Collinearity analysis and mapping of OsPLATZs. (A) Collinear relationship analysis between orthologous PLATZ genes in rice, maize, Arabidopsis, and soybean. (B) Distribution and duplication of OsPLATZ genes in rice chromosomes. The tandem duplication event is marked in red. The chromosome numbers are shown at the top of each bar. The length of chromosomes was their relative extent. The scale on the left is in megabases (Mb).

Figure 4

Phylogenetic relationship, motif structure, and conservation analysis of OsPLATZs. (A) Maximum likelihood phylogenetic tree of OsPLATZ proteins. I-IV: OsPLATZs were divided into four groups and are represented using different colors; (B) MEME motif structure shows the distinct divergence between groups; (C) Batch-smart analysis of PLATZ domain distribution of OsPLATZ proteins.

Figure 5

The ratio of OsPLATZs whose promoters contain certain types of cis-acting elements. Cis-acting elements were identified by PlantCARE using the 2 kb fragment from upstream of the transcription start site of each OsPLATZ gene. The graph was generated based on the ratio of OsPLATZs (x-axis) whose promoters contain certain types of cis-acting elements related to different conditions (y-axis). The cis-acting elements related to cell cycle, transcription, development, hormone, abiotic/biotic stress, and polyadenylation machinery are represented by different colors.

Figure 6

Prediction of the tertiary structures of OsPLATZ proteins and their binding to DNA fragments. (A) Protein 3D structure prediction of OsPLATZs. Different colors distinguish individual members, and regions with low confidence are hidden. The dashed box represents the merged diagram of the “C”-shaped structures of the 15 rice PLATZs. (B) Prediction of binding between OsPLATZs protein and DNA fragment, where light blue represents α-helices, magenta represents β-strands, and metallic colors represent random coils. DNA fragments with A/T rich sequences published in pea were used to carry out protein–DNA docking analyses.
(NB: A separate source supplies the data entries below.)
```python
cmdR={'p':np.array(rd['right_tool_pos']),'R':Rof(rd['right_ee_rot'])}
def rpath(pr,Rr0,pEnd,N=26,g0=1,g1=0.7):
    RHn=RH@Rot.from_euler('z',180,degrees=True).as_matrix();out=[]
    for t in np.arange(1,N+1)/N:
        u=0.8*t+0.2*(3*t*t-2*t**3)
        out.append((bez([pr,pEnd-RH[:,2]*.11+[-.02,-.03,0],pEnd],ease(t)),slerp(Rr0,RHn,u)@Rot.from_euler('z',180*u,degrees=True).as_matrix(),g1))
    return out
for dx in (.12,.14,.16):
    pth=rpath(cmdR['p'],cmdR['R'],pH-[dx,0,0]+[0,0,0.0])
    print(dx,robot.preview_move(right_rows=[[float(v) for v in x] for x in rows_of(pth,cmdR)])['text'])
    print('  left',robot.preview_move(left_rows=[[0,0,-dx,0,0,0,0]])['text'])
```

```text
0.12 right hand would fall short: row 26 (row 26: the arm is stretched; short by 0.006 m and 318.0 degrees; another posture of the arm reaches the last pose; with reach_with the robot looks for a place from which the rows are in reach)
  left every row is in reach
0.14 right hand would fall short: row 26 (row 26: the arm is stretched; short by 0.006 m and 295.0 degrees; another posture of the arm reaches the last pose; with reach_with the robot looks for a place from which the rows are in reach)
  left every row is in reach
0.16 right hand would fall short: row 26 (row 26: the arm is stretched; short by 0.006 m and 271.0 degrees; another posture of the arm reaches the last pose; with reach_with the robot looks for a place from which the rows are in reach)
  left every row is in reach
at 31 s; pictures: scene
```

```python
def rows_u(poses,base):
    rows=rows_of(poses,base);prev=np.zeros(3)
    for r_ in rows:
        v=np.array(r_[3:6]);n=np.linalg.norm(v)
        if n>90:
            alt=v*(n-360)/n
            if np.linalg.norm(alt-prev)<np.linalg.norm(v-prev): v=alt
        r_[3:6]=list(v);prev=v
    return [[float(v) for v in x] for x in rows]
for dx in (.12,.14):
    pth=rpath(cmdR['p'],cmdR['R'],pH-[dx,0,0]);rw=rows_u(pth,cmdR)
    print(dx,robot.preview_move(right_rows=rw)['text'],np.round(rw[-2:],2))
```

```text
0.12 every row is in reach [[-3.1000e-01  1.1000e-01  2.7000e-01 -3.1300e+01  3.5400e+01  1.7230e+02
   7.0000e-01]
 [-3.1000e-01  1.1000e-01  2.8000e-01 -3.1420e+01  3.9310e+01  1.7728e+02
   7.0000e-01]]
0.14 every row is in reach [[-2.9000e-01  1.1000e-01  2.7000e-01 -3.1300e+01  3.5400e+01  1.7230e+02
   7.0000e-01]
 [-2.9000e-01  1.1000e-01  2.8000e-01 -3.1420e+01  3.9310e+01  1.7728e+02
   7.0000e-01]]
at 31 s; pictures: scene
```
Protein tertiary structure prediction based on AlphaFold3.

Figure 7

Expression patterns of OsPLATZ genes. (A) Expression patterns of OsPLATZs in different tissues analyzed using Plant Public RNA-seq data. The OsPLATZ genes are located on the right, and the tissues are at the bottom of each column. The color scale represents expression levels: red represents higher and white represents lower. The data values are shown as log₂ (FPKM). (B) qRT-PCR of OsPLATZs in different tissues and stages. R, root; S, stem; L, leaf; P, 3-6 cm panicle; O, ovary; A, anther; C, caryopsis; DAP, day after pollination.

Figure 8

Subcellular localization of OsPLATZs in rice protoplasts. pUbi::nGFP as control, H2B-mCherry fusion protein as a nuclear localization marker. GFP, green fluorescence of fusion proteins; mCherry, monomeric cherry fluorescent protein; Merged, merged microscopic images. Scale bars = 10 μm.

Figure 9

Phenotypic analyses of OsPLATZ1 knockout mutants. (A) Mature caryopses of ZH11, osplatz1-1, and osplatz1-2. Bars = 5 mm. (B) Surface views of cracked mature caryopses from ZH11, osplatz1-1, and osplatz1-2. Bars = 1 mm. (C) Chalky caryopses percentage of ZH11, osplatz1-1, and osplatz1-2 were quantified. n = 30, ** p < 0.01. (D) Statistical analysis of caryopses length, width, and thickness of ZH11, osplatz1-1, and osplatz1-2. n = 30, ** p < 0.01. ns, not significant. (E) Comparisons of 10-caryopses length, width, and thickness of ZH11, osplatz1-1, and osplatz1-2. Bars = 5 mm.